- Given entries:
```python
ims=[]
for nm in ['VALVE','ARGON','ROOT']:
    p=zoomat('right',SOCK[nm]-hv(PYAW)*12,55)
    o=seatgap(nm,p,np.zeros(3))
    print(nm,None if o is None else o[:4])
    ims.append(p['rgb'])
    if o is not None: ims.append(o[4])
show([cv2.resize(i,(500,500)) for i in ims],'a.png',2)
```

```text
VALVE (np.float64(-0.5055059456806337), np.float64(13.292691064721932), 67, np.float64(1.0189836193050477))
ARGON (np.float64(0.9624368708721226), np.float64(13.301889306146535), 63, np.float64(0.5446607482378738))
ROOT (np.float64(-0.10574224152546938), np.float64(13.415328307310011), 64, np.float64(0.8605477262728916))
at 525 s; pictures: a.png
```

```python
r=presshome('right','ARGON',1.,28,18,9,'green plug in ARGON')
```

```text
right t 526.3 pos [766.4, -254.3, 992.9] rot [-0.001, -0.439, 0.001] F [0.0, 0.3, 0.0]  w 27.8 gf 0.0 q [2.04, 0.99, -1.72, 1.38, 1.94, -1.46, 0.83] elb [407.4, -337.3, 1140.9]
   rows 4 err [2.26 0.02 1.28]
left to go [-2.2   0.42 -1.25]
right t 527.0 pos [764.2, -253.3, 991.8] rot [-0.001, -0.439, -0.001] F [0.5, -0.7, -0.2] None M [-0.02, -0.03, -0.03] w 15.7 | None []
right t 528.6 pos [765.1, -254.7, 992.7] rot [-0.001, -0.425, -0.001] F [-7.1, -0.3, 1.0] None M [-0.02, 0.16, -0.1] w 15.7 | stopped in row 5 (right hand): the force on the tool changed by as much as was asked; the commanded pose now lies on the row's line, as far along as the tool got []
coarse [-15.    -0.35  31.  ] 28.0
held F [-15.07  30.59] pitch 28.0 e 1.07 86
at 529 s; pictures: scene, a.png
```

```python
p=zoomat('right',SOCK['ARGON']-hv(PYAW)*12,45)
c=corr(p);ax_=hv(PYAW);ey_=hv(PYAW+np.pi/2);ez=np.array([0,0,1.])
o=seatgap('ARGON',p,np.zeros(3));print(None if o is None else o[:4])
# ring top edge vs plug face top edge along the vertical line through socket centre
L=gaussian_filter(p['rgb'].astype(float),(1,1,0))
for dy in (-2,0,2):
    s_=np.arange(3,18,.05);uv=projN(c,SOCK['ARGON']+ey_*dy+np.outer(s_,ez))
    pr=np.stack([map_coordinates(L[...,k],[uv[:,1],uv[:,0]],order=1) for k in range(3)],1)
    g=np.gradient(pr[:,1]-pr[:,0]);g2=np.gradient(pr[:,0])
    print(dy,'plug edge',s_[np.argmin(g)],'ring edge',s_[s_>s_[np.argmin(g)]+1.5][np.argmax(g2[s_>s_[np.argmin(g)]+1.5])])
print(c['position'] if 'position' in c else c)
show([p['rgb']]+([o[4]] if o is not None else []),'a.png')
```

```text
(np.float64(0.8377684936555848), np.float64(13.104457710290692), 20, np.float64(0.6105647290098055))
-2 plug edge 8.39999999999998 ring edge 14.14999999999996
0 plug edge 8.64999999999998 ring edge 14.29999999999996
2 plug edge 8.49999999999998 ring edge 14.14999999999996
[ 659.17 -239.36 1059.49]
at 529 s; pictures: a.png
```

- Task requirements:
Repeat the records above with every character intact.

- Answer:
```python
ims=[]
for nm in ['VALVE','ARGON','ROOT']:
    p=zoomat('right',SOCK[nm]-hv(PYAW)*12,55)
    o=seatgap(nm,p,np.zeros(3))
    print(nm,None if o is None else o[:4])
    ims.append(p['rgb'])
    if o is not None: ims.append(o[4])
show([cv2.resize(i,(500,500)) for i in ims],'a.png',2)
```

```text
VALVE (np.float64(-0.5055059456806337), np.float64(13.292691064721932), 67, np.float64(1.0189836193050477))
ARGON (np.float64(0.9624368708721226), np.float64(13.301889306146535), 63, np.float64(0.5446607482378738))
ROOT (np.float64(-0.10574224152546938), np.float64(13.415328307310011), 64, np.float64(0.8605477262728916))
at 525 s; pictures: a.png
```

```python
r=presshome('right','ARGON',1.,28,18,9,'green plug in ARGON')
```

```text
right t 526.3 pos [766.4, -254.3, 992.9] rot [-0.001, -0.439, 0.001] F [0.0, 0.3, 0.0]  w 27.8 gf 0.0 q [2.04, 0.99, -1.72, 1.38, 1.94, -1.46, 0.83] elb [407.4, -337.3, 1140.9]
   rows 4 err [2.26 0.02 1.28]
left to go [-2.2   0.42 -1.25]
right t 527.0 pos [764.2, -253.3, 991.8] rot [-0.001, -0.439, -0.001] F [0.5, -0.7, -0.2] None M [-0.02, -0.03, -0.03] w 15.7 | None []
right t 528.6 pos [765.1, -254.7, 992.7] rot [-0.001, -0.425, -0.001] F [-7.1, -0.3, 1.0] None M [-0.02, 0.16, -0.1] w 15.7 | stopped in row 5 (right hand): the force on the tool changed by as much as was asked; the commanded pose now lies on the row's line, as far along as the tool got []
coarse [-15.    -0.35  31.  ] 28.0
held F [-15.07  30.59] pitch 28.0 e 1.07 86
at 529 s; pictures: scene, a.png
```

```python
p=zoomat('right',SOCK['ARGON']-hv(PYAW)*12,45)
c=corr(p);ax_=hv(PYAW);ey_=hv(PYAW+np.pi/2);ez=np.array([0,0,1.])
o=seatgap('ARGON',p,np.zeros(3));print(None if o is None else o[:4])
# ring top edge vs plug face top edge along the vertical line through socket centre
L=gaussian_filter(p['rgb'].astype(float),(1,1,0))
for dy in (-2,0,2):
    s_=np.arange(3,18,.05);uv=projN(c,SOCK['ARGON']+ey_*dy+np.outer(s_,ez))
    pr=np.stack([map_coordinates(L[...,k],[uv[:,1],uv[:,0]],order=1) for k in range(3)],1)
    g=np.gradient(pr[:,1]-pr[:,0]);g2=np.gradient(pr[:,0])
    print(dy,'plug edge',s_[np.argmin(g)],'ring edge',s_[s_>s_[np.argmin(g)]+1.5][np.argmax(g2[s_>s_[np.argmin(g)]+1.5])])
print(c['position'] if 'position' in c else c)
show([p['rgb']]+([o[4]] if o is not None else []),'a.png')
```

```text
(np.float64(0.8377684936555848), np.float64(13.104457710290692), 20, np.float64(0.6105647290098055))
-2 plug edge 8.39999999999998 ring edge 14.14999999999996
0 plug edge 8.64999999999998 ring edge 14.29999999999996
2 plug edge 8.49999999999998 ring edge 14.14999999999996
[ 659.17 -239.36 1059.49]
at 529 s; pictures: a.png
```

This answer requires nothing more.